"À Sciences Po, tous les étudiants ont des projets !"

Hadia Baïz, étudiante en troisième année au Collège universitaire de Sciences Po, fait partie des lauréats du 31ème Prix du Jeune Écrivain de langue française, qui sera décerné le 19 mars prochain au Salon du Livre. Récit d’une passion pour l’écriture et pour la nouvelle, un genre qui lui permet d’explorer les problématiques sociales. Un peu comme dans ses cours à Sciences Po...

Racontez-nous votre parcours : pourquoi avoir choisi Sciences Po ?

Hadia Baïz : Très longtemps, je me voyais faire médecine à Lille, ma ville natale. Pour comprendre le corps humain, et le soigner. Et ce n’est qu’en Terminale que j’ai fini par admettre que j’étais en réalité plus attirée par les sciences sociales. C’est ce qui m’a conduit à préparer Sciences Po. Mais le rapport au corps humain reste au centre de mon écriture : j’écris surtout des portraits, autant physiques que psychologiques, et je m’inspire pour cela beaucoup de mes observations, au jour le jour, et de l’actualité.

L’écriture a-t-elle toujours été importante pour vous ?

H. B. : J’écris depuis l’école primaire. J’ai d’abord tenté d’écrire un roman avant de me tourner vers la nouvelle. C’est un format très intense, qui donne la liberté de passer rapidement d’une histoire à l’autre. En parallèle des études, du collège à Sciences Po, j’ai participé à quelques concours littéraires. Et notamment le Concours de nouvelles politiques de la Conférence Olivaint (ndlr : une association étudiante) où ma nouvelle Vertige a reçu la troisième place. Cela m’a énormément motivée pour continuer à écrire d’autres nouvelles bien sûr, mais aussi un roman.

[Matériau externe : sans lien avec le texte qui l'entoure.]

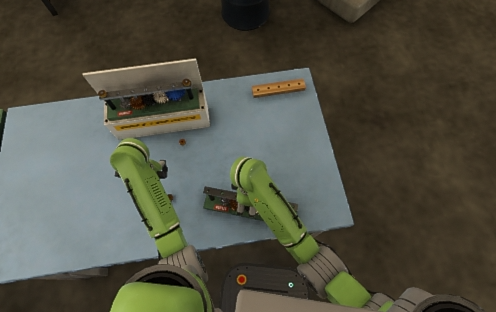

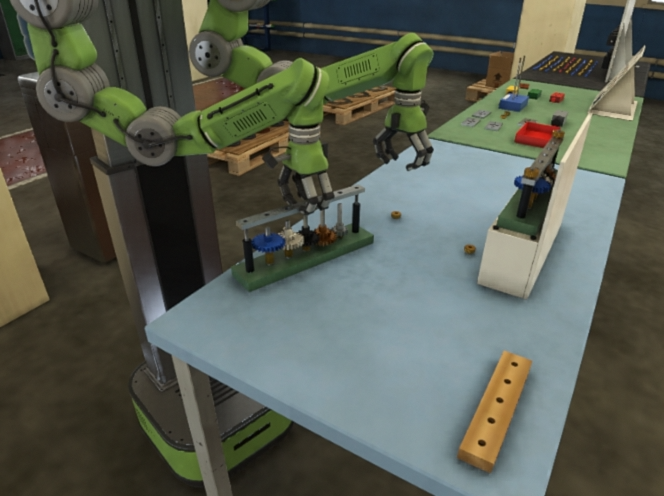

Que représente pour vous ce Prix du Jeune Écrivain de la Langue française ?

H. B. : En s’adressant à tous les jeunes francophones à travers le monde, ce Prix crée une communauté internationale de jeunes passionnés d’écriture. Et leur donne la chance d’une publication, et souvent la toute première, comme c’est mon cas. Pour cette édition, nous sommes 14 jeunes lauréats, Français, Libanais, Québécois ou encore Suisses, et nos nouvelles sont rassemblées dans un recueil qui vient de paraître chez Buchet-Chastel. La mienne s’appelle À tes souhaits. C’est un texte autour de la maladie, inspiré d’un fait divers. Les problématiques sociales et en particulier familiales restent ma première source d’inspiration…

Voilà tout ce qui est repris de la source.